Гул двигателей все нарастал, заглушая уже ставшие привычными звуки русского леса. Пролетающие над головами самолеты немецкие полки встретили дружным ревом. Ганс это понял по открытым в крике ртам, стоящих в стороне солдат. Сам он, кроме рева двигателей, не слышал ни звука.
Но вот в такой родной гул отдаляющихся бомбардировщиков с косым крестом на крыльях, на грани слышимости вклинился чужеродный звук. Ганс, еще не осознав разумом сущности этого звука, уже интуитивно понял: русские.
Обернувшись к крепости, он узрел горстку русских бойцов, бросившихся в самоубийственную атаку на откатившиеся от приговоренной крепости немецкие позиции. Сколько их? Едва ли наберется три десятка. Взвод. Взвод русских, двое суток сдерживавших пять тысяч немецких бойцов?!
До слуха уже явно доносилось непонятное русское «Ура», которое, тем не менее, пробирало до костей. Что это? Неужели в сердце закрался, нет, не страх, лишь его отголосок, но… Ганс огляделся.
Стройные ряды немецких солдат, заворожено смотрящие на стремительно приближающихся русских бойцов. Карл, удивленно воззрившийся на горстку храбрецов, идущих на смерть. И крепость позади бегущих русских, разлетающаяся осколками под градом немецких бомб. Завораживающая своей сюрреалистичностью картина. И летящее над всем этим знаменитое русское «Ура»…
Раздавшийся грохот, заглушивший боевой клич русских, заставил Ганса вздрогнуть. И тут же среди бегущих в атаку выросли следы разрывов, подбросив в воздух комья земли и тучу пыли.
— Надо же, — отстранено подумал Ганс. — Артиллерия, которую мы ждали еще вчера, наконец-то вышла на позиции. А я и не заметил.
Пушки же, словно на ощупь, продолжали перепахивать поляну, то тут, то там разбрасывая взрывами русскую землю…
Ганс потряс головой, чем только усилил звон в ушах, эхом разносившийся в голове. Прошло уже минут десять после завершения канонады, но пыль еще не успела опуститься покрывалом на ставшую для русских воинов братской могилой поляну.
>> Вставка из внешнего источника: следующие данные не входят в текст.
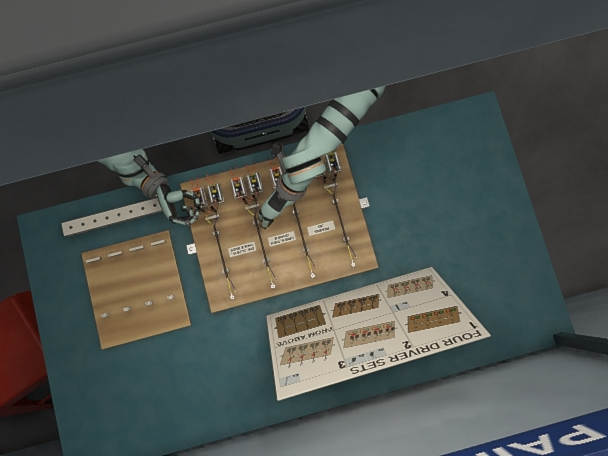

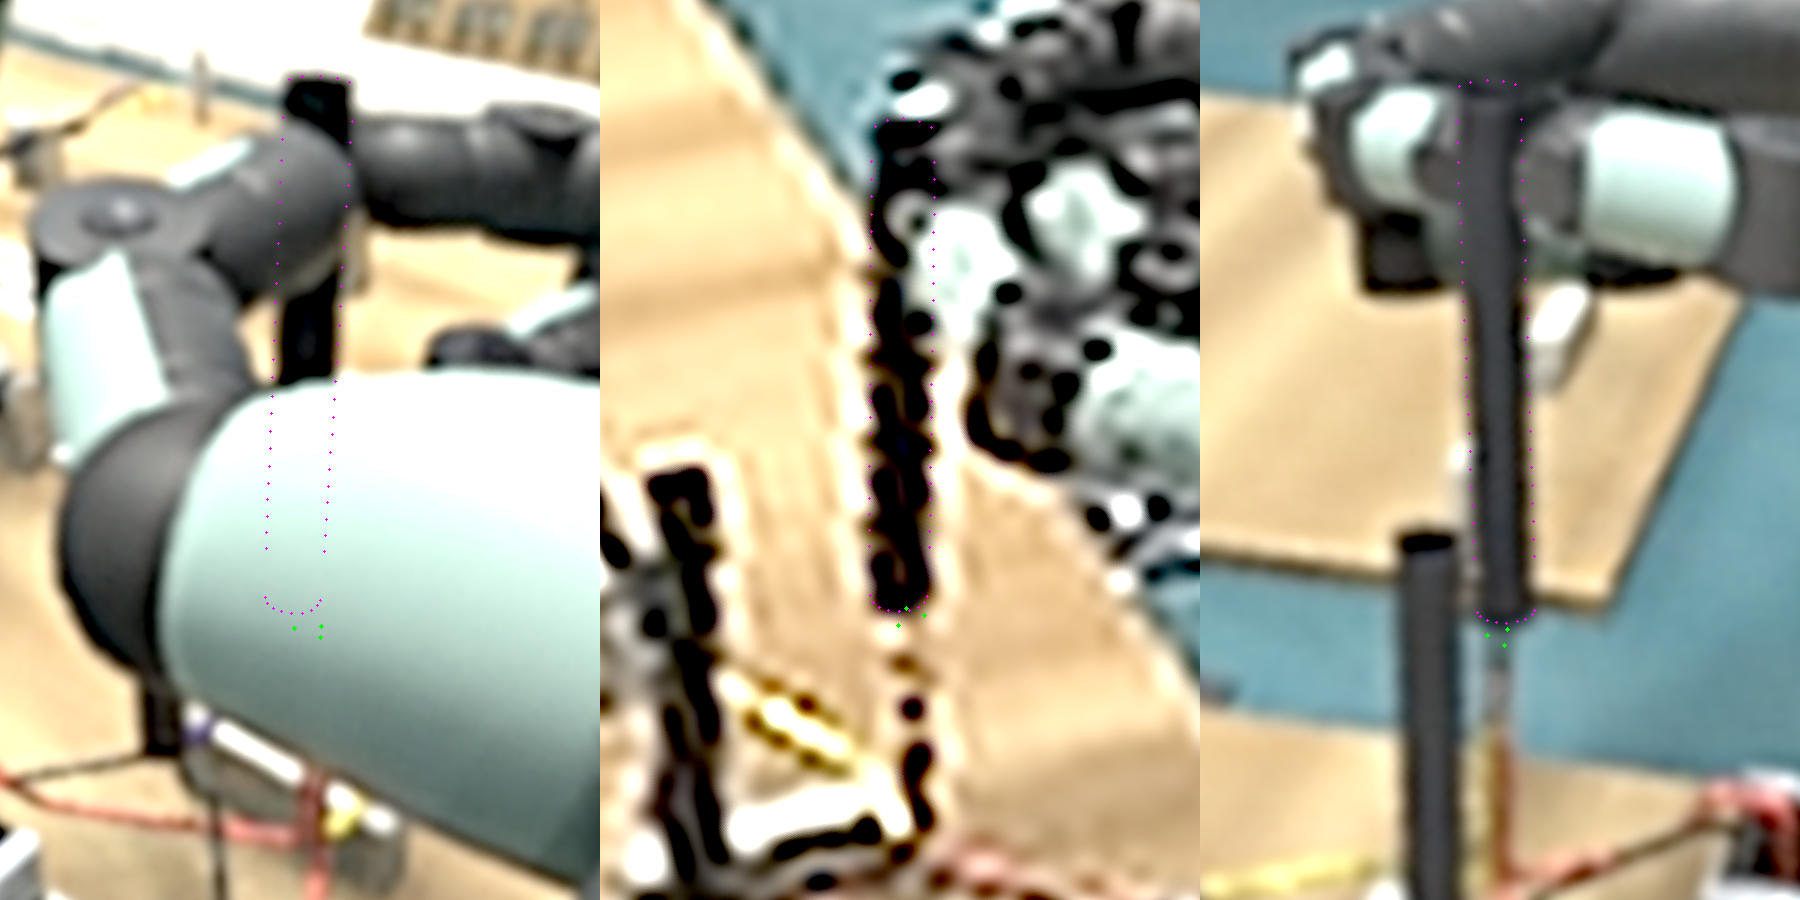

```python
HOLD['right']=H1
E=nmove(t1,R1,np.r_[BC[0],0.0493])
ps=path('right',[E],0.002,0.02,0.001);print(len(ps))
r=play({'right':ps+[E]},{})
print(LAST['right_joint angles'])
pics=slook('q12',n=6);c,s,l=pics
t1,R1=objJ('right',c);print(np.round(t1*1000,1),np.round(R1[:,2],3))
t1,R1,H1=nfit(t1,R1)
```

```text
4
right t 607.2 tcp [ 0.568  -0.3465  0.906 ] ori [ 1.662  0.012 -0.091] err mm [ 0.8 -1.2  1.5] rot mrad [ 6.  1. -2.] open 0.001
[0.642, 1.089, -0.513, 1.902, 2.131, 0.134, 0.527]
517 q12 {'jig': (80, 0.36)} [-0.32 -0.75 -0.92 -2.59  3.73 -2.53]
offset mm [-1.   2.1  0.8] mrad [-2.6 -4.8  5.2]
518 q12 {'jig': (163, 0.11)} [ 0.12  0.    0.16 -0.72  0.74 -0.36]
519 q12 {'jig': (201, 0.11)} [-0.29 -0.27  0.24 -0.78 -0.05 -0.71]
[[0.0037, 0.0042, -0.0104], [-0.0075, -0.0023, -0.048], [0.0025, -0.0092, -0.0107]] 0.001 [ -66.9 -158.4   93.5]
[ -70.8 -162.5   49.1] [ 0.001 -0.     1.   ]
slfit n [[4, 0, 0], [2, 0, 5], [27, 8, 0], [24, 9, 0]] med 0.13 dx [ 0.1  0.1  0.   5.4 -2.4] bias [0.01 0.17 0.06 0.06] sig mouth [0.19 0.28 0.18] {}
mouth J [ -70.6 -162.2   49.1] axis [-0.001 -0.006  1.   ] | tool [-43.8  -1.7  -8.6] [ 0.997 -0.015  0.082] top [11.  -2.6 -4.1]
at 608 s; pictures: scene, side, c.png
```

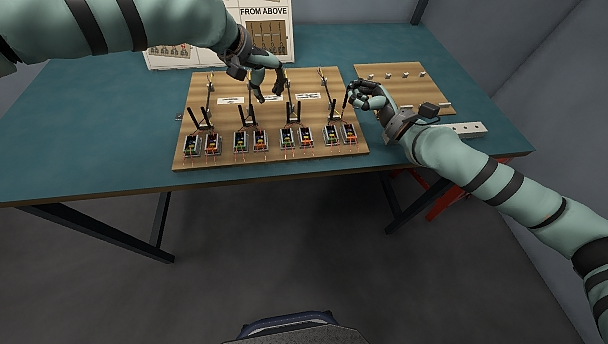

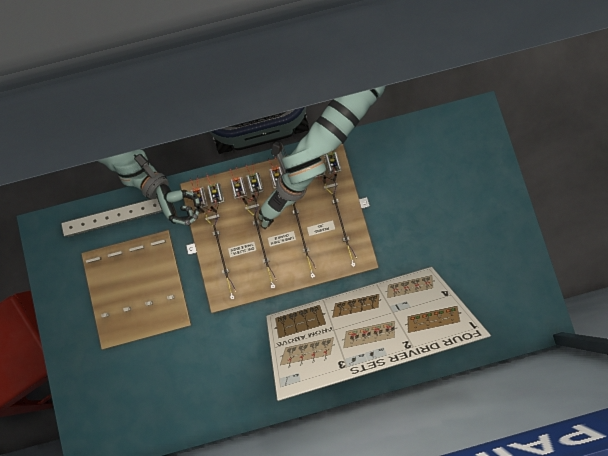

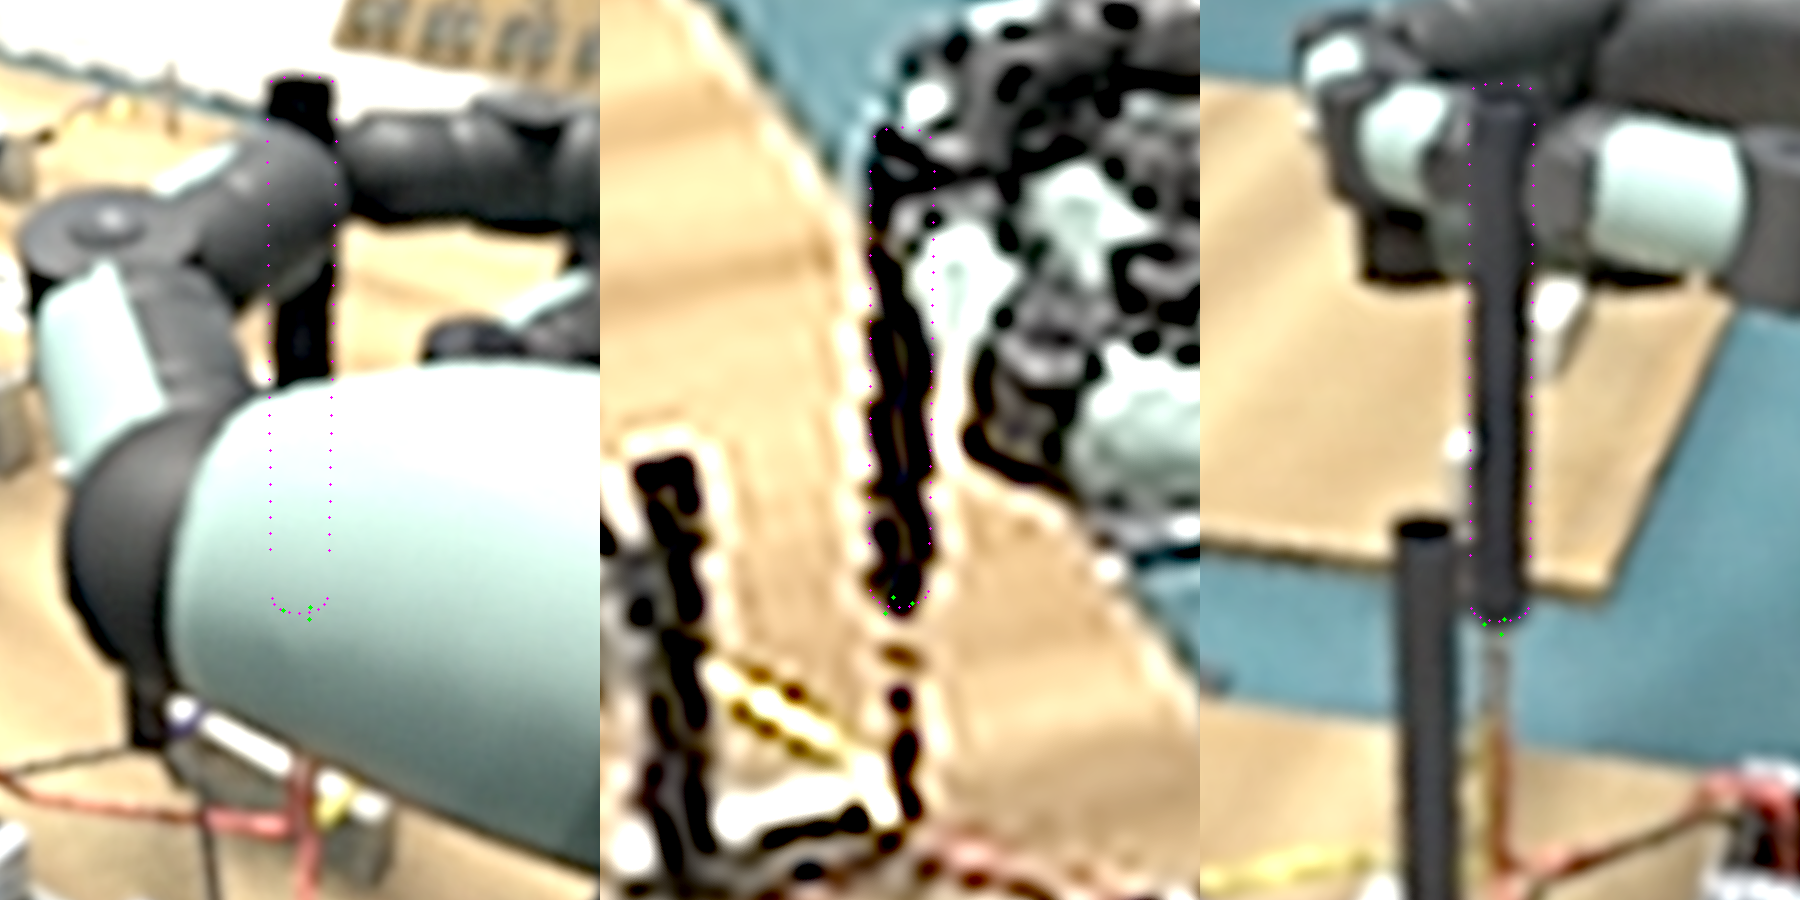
Карл мельком взглянул на командира и, дождавшись кивка, отдал гортанную команду. Взвод немецкой пехоты выдвинулся вперед. Ганса же словно что-то толкнуло в спину, и он двинулся следом, хотя устав предписывал командиру остаться на оборудованных позициях.
Подходя к месту падения русских солдат, Ганс непроизвольно выдвинулся вперед. Пыльная взвесь еще висела в воздухе, заставив его прищуриться, пытаясь что-либо разглядеть. За спиной остановились его бойцы с оружием наизготовку, контролируя каждый свой сектор.
Вдруг за какое-то мгновение налетел резкий порыв свежего ветра и разметал остатки пыльной завесы, увидев невдалеке чудом выжившего русского бойца, Ганс непроизвольно сделал шаг назад. Порванная гимнастерка, залитая кровью одежда и зажатый в руке нож. Нога, иссеченная осколками, заставляла его хромать при каждом шаге, скрежеща зубами. Казалось, он ничего не замечает вокруг, полностью сосредоточившись на передвижении. И лишь звук десятков передергиваемых затворов заставил его остановиться и посмотреть на отряд.
Все это Ганс отметил краем сознания, заворожено следя за зажатым в руке русского ножом. Где его оружие? Неужели он шел в атаку с одним ножом? И лишь убедившись, что никакого оружия у русского больше нет, Ганс поднял глаза и встретился взглядом с этим непонятным русским.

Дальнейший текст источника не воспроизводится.